O ponto de partida precisa ser técnico, não moral. O Código Penal não trata o consentimento da mesma maneira em todos os crimes contra a dignidade sexual. Em alguns tipos, a ausência de anuência integra o próprio crime e precisa ser demonstrada pela acusação. Em outros, o consentimento é juridicamente irrelevante por decisão expressa do legislador. Misturar essas duas categorias é o equívoco mais comum de quem chega ao assunto sem preparo — e também o mais caro, porque leva a defesa a discutir o que não se discute e a ignorar o que realmente pode absolver.
O consentimento não vale o mesmo em todos os tipos penais
No estupro do artigo 213 do Código Penal, o núcleo da conduta é constranger alguém, mediante violência ou grave ameaça, a ter conjunção carnal ou a praticar ou permitir que com ele se pratique outro ato libidinoso. A pena é de reclusão de seis a dez anos. Repare no verbo: constranger. Sem o constrangimento — isto é, sem violência ou grave ameaça vencendo a vontade contrária —, o fato não se ajusta ao tipo. A ausência de consentimento é elemento da imputação, e o ônus de demonstrá-la é de quem acusa, não de quem se defende.
Já o artigo 215 cuida da violação sexual mediante fraude, situação em que existe uma aparência de anuência obtida por meio ilícito, capaz de impedir ou dificultar a livre manifestação de vontade da vítima. Aqui o consentimento existe no plano dos fatos, mas está viciado na origem. O artigo 215-A, por sua vez, pune a importunação sexual — praticar ato libidinoso na presença de alguém e sem a sua anuência, com o fim de satisfazer lascívia própria ou de terceiro —, com pena de um a cinco anos, quando a conduta não configura crime mais grave.
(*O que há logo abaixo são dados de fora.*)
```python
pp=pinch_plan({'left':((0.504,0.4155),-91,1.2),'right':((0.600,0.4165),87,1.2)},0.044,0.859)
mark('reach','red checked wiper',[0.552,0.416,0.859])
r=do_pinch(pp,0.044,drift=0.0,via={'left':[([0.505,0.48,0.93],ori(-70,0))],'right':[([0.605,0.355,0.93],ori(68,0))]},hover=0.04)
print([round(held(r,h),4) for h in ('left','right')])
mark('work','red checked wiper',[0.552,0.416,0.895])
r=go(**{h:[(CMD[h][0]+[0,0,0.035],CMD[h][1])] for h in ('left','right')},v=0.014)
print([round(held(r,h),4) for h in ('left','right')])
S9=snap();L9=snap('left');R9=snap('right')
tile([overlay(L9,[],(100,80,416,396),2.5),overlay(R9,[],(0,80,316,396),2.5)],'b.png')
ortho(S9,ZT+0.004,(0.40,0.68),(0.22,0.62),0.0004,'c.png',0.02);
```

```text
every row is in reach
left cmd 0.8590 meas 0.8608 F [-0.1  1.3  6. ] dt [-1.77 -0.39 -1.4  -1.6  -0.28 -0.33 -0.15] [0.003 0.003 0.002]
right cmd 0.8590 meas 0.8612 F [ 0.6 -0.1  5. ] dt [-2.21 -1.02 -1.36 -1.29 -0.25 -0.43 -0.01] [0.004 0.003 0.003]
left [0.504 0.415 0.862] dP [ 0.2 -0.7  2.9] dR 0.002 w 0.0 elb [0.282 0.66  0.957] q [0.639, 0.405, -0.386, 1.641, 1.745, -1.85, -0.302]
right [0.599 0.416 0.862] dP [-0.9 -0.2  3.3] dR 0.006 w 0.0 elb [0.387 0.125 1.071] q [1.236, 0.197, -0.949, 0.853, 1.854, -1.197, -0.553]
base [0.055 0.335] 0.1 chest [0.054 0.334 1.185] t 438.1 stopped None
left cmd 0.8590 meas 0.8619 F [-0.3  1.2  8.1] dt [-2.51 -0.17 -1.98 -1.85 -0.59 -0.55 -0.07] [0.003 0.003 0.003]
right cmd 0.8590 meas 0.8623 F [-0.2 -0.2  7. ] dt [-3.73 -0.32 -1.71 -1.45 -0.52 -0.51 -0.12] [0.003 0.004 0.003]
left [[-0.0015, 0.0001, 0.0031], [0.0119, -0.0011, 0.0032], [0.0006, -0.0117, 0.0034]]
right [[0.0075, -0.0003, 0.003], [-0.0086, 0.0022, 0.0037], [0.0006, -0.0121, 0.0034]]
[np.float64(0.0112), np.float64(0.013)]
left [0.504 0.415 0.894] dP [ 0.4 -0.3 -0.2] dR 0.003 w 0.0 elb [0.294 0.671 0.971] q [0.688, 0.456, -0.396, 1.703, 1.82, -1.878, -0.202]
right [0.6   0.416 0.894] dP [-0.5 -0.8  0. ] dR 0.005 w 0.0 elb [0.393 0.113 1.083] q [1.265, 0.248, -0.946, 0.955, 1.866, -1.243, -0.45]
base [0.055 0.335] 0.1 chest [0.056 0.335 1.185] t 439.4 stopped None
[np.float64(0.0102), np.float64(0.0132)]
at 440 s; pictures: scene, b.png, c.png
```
E há o artigo 217-A, o estupro de vulnerável, em que a lógica se inverte por completo. Quando a vítima é menor de catorze anos, ou quando, por enfermidade ou deficiência mental, não tem o discernimento necessário para o ato, ou ainda quando por qualquer outra causa não pode oferecer resistência, o consentimento simplesmente não entra na conta. A pena, após a Lei 15.280/2025, passou a ser de reclusão de dez a dezoito anos, mais multa.
A Lei 15.353/2026 encerrou o debate sobre relativização
Durante anos discutiu-se, nos fóruns e na doutrina, se a vulnerabilidade do menor de catorze anos comportava exame caso a caso. Namoro público, consentimento dos pais, convivência estável, gravidez, filho em comum: cada uma dessas circunstâncias já serviu de argumento para tentar afastar o tipo penal. Esse debate acabou.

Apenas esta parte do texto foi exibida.